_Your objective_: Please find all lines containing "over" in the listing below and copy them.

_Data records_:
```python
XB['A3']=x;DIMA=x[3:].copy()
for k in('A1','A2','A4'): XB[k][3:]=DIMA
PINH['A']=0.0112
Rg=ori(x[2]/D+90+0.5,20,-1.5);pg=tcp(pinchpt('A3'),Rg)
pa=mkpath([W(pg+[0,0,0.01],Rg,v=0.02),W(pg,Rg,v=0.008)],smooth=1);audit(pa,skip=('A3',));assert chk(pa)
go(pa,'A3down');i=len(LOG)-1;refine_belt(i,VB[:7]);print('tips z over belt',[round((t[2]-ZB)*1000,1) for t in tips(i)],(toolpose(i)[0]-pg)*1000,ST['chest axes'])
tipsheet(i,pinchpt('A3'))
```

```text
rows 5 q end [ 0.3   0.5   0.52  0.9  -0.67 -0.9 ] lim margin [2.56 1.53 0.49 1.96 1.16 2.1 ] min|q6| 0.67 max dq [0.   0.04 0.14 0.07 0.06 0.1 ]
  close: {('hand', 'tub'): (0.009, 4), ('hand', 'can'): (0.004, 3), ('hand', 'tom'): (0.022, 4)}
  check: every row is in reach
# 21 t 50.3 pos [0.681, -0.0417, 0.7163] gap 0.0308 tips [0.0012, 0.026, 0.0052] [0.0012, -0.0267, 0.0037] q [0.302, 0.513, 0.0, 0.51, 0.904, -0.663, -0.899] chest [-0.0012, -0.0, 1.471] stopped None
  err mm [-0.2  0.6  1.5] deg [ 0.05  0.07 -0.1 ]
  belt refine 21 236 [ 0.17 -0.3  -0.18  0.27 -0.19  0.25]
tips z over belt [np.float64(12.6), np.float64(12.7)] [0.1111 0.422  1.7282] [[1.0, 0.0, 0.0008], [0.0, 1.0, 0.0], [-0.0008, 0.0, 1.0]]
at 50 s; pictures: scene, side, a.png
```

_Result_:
go(pa,'A3down');i=len(LOG)-1;refine_belt(i,VB[:7]);print('tips z over belt',[round((t[2]-ZB)*1000,1) for t in tips(i)],(toolpose(i)[0]-pg)*1000,ST['chest axes'])
tips z over belt [np.float64(12.6), np.float64(12.7)] [0.1111 0.422  1.7282] [[1.0, 0.0, 0.0008], [0.0, 1.0, 0.0], [-0.0008, 0.0, 1.0]]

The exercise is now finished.